Zweiter Artikel. Den Priestern allein soll man die Opfergaben darreichen.
a) Das scheint nicht. Denn: I. Hebr. ult. heißt es: „Der Wohlthätigkeit und der Mitteilung vergesset nicht, solche Opfergaben (hostiae) verdienen Gott.“ Also muß man den armen vielmehr Opfergaben darreichen. II. In vielen Pfarreien haben die Ordensleute einen Anteil an den Opfergaben; also gebühren dieselben nicht den Priestern allein. III. Im Einverständnisse mit der Kirche kaufen Laien solches Geopferte, wie Brote u. dgl., und verwenden sie zu ihrem Gebrauche. Also auch bis auf die Laien können die Opfergaben sich erstrecken. Auf der anderen Seite sagt der Kanon des Papstes Damasus I.: „Die Opfergaben, welche in der heiligen Kirche dargebracht werden, sollen allein die Priester, welche Tag für Tag in der Kirche Gott dienen, zu ihrem Gebrauche verwenden; denn im Alten Bunde hat der Herr den Kindern iraels verboten, die heiligen Brote zu essen; nur Aaron und seinen Söhnen war dieses gestattet.“ (Lev. 24.)
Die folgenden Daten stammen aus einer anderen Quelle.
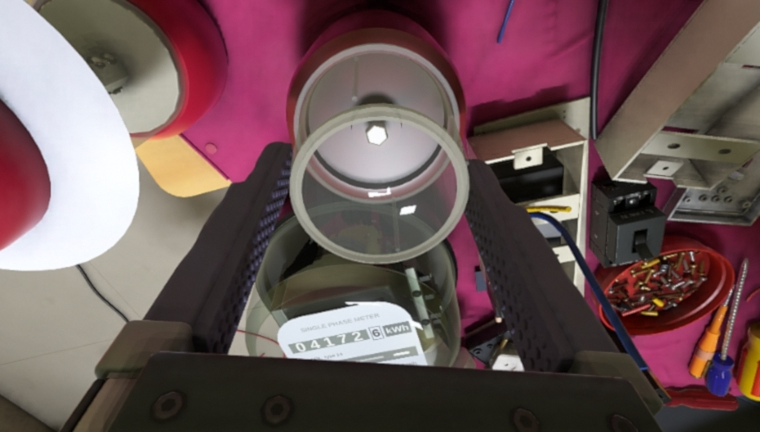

b) Ich antworte, der Priester sei nach Deut. 5. gewissermaßen in der Mitte zwischen Gott und dem Volke. Er soll die göttliche Wahrheit dem Volke darbieten; und wiederum soll er die Gebete, Opfer, Gaben etc. des Volkes vor Gott bringen, wie Paulus sagt (Hebr. 5.): „Jeder Hohepriester ist aus den Menschen herausgenommen und für die Menschen aufgestellt in dem, was Gott angeht, daß er Gaben darbringe und Opfer für die Sünden.“ Was also das Volk darbringt, gehört den Priestern; nicht aber einzig für ihren persönlichen Gebrauch, sondern auch behufs treuer Verwaltung. Davon müssen sie nämlich die Kosten bezahlen für den göttlichen Kult, müssen ihre Lebensnotdurft bestreiten („wer dem Altar dient, soll vom Altar leben“ 1. Kor. 9.), und endlich den armen mitteilen; wie ja auch der Herr einen „Beutel“ hatte zum Nutzen der armen. (Hieron. in c. 17. Matth. ut non scandalizemus)
c) 1. Die Almosen werden Opfergaben genannt, wenn sie um der Verehrung Gottes willen gegeben werden; also nicht unmittelbar. Die eigentlichen Opfergaben dienen ebenfalls den armen vermittelst der Verwaltung der Priester. II. Die Ordensleute können Opfergaben annehmen: 1. als Arme; — 2. als Diener des Altars, wenn sie dies sind; — 3. als Vorsteher einer Pfarre; im letzten Falle sind sie ihnen geschuldet. III. Nachdem Opfergaben geweiht sind, dürfen sie nicht mehr in den Gebrauch von Laien kommen; ebensowenig wie die heiligen Kleider und Gefäße; — und danach wird der angeführte Kanon des Papstes Damasus verstanden. Was aber nicht geweiht ist, das kann den Laien verkauft oder geschenkt oder sonstwie überlassen werden.